The same library that signs every response also gates write-scope tools behind a verifiable credential. Tag a tool with the scope it needs — cart:write, payments.execute, db.delete — and a call that arrives without a matching delegation comes back not with a result but with a consent URL. The user approves in a separate channel, the server issues a VC scoped to that one tool with an explicit expiry, and the retry clears with the delegation and the proof riding side-by-side in _meta.

That is the checkout step in the demo above: blocked first time, retried after the consent flow, and the second response carries the credential alongside the receipt. The audit table now answers more than "did this happen?" It answers "who delegated what to whom, scoped to which tool, expiring when?" For regulated verticals that turns the audit trail from a forensic artifact into a live access-control surface — same primitive, both jobs, no second system to operate.

Each side accrues value alone

A regulated server operator who deploys receipts and whose clients never read _meta still gets most of the value. Any later mutation of a stored row — by a DBA, a migration script, a compromised admin, a subpoena-driven redaction — becomes detectable the moment anyone runs verify. The receipt is its own integrity check, dormant until called on. Tamper-evident by construction, not tamper-evident by process.

A regulated-vertical client that calls verify on every response — even if no peer client is doing the same — owns non-repudiable evidence the server cannot disown. The request it sent, the response it got, hashed canonically, signed under the server's DID. In a dispute, the client hands the receipt to a third party who runs verify and gets a verdict.

Adoption is not gated on consensus. Each side accrues value the moment it ships.

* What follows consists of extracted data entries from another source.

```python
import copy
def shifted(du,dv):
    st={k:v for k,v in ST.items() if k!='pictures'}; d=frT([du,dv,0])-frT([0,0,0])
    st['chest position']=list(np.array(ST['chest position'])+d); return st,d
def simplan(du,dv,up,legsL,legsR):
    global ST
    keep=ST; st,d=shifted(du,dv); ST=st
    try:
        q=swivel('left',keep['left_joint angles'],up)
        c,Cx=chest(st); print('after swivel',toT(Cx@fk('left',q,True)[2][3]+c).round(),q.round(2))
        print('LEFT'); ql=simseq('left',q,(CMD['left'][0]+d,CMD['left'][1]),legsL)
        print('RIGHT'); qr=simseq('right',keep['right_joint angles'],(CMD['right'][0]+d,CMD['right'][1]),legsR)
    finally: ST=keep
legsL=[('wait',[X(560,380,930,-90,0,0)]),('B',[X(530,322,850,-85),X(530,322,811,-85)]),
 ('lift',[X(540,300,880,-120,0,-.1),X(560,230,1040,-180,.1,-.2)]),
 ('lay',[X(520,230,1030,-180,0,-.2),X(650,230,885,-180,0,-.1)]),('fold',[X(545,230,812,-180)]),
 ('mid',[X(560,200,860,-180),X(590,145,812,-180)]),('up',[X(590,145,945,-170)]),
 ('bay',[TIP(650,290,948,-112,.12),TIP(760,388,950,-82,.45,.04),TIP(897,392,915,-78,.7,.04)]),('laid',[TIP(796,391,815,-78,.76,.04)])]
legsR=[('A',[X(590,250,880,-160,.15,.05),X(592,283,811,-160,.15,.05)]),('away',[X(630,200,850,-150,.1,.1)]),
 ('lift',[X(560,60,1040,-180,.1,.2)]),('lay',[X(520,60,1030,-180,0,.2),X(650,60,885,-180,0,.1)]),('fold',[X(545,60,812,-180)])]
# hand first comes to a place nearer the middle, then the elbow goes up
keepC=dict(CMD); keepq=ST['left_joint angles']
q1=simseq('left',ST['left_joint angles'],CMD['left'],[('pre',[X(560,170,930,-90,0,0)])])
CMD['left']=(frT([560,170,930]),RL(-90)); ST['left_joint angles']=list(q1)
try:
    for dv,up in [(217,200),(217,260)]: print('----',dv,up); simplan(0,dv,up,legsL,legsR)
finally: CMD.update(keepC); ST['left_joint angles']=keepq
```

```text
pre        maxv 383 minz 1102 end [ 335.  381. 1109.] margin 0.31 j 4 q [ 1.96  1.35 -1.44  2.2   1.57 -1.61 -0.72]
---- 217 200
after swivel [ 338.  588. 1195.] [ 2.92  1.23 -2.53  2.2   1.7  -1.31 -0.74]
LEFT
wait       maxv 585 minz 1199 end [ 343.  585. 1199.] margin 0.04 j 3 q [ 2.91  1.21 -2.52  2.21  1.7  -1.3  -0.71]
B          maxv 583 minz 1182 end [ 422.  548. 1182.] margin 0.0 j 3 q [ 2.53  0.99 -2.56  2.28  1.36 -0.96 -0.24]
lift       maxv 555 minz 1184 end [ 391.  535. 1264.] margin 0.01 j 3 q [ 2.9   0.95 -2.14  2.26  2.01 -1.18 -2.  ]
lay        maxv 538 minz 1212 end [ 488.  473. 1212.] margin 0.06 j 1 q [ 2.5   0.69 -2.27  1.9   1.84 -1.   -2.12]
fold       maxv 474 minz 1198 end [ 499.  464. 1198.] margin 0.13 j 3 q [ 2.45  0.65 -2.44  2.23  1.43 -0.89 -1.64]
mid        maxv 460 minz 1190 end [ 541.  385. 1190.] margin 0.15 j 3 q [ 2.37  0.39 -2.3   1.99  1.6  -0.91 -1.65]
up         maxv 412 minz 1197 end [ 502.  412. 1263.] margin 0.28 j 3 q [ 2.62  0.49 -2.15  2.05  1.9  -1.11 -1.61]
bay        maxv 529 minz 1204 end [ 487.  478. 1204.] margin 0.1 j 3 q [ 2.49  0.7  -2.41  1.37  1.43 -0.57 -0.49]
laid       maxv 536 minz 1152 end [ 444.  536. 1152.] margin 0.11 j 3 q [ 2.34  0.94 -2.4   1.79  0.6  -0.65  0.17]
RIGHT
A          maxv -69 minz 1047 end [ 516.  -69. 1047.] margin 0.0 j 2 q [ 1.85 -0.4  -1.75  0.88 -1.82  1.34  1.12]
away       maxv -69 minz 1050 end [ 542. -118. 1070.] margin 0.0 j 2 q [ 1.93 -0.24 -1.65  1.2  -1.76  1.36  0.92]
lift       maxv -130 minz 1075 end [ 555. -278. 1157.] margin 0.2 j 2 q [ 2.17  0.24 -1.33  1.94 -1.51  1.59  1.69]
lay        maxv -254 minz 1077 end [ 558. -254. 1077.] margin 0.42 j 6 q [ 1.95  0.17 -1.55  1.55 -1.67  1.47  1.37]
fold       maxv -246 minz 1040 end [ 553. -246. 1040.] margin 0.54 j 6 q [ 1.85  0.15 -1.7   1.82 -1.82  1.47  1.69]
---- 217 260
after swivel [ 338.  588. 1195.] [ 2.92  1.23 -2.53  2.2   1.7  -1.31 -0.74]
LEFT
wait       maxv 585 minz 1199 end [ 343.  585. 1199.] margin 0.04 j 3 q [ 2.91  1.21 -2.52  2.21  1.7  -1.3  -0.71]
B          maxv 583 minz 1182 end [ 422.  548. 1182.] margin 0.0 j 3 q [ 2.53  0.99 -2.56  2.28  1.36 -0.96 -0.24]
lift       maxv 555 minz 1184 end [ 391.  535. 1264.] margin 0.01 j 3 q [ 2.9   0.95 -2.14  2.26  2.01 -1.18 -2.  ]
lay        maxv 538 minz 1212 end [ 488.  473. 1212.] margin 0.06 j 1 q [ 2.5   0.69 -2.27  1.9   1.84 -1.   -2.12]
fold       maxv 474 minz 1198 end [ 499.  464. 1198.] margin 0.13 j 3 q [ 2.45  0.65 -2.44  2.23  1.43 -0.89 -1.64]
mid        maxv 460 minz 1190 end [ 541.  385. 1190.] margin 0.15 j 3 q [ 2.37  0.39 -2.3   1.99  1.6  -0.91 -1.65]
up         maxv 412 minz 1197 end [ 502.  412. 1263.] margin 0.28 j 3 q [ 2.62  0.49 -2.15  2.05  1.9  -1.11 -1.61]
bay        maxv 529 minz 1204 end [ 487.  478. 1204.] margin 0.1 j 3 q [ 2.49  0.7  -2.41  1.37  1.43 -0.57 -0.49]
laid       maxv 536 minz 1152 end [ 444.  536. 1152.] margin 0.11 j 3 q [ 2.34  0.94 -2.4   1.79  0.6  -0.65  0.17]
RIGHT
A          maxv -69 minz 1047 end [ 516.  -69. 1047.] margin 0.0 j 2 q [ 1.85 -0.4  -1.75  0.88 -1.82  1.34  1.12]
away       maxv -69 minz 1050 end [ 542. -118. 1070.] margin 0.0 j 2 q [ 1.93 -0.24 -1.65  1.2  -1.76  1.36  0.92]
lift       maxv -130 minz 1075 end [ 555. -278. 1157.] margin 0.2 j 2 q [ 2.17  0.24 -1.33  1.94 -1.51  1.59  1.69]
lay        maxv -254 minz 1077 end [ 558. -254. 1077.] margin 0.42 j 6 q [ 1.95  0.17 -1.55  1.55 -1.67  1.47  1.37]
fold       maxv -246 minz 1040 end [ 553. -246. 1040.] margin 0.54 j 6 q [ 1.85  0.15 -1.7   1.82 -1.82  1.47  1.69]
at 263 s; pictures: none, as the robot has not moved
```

The asymmetry does not fix the median case. Most generic agent frameworks — LangChain, LlamaIndex, Cursor's MCP client, the long tail — will not pick this up until a regulator mandates it, a procurement contract requires it, or a default lands in a major SDK. That is fine. The asymmetry says you do not have to wait.

Ship this week

Two reader groups, two concrete moves.

01If you operate a regulated MCP server

npm install @kya-os/mcp

Wrap your server, then publish your DID document at a stable URL (did:web resolves to https://your-host/.well-known/did.json) and configure a nonce store and key-rotation policy you can defend to your auditor:

const server = withKyaOs(myMcpServer, { signer, did });

Open MCP Inspector against the wrapped server and confirm _meta.proof appears on every tools/call response. The signing path itself is cheap — a day's work; the project is the operational chrome around it (key rotation, nonce store, attestation runbook the auditor signs off on). What you ship is a tamper-evident-by-construction audit trail in a JOSE format every standards-aware regulator will recognize.

02If you ship a client into a regulated vertical

npm install @kya-os/mcp

Call verify on every response from a server that emits receipts:

const verdict = await verify(response.result._meta.proof, {
  expectedAudience,
  expectedRequest,
  expectedResult,
});

Persist the verdict and the receipt alongside your existing logs — the receipt is the artifact your auditor will want, not the log line. You now retain portable evidence the server cannot disown.

Each move makes the next one cheaper. Neither requires the other.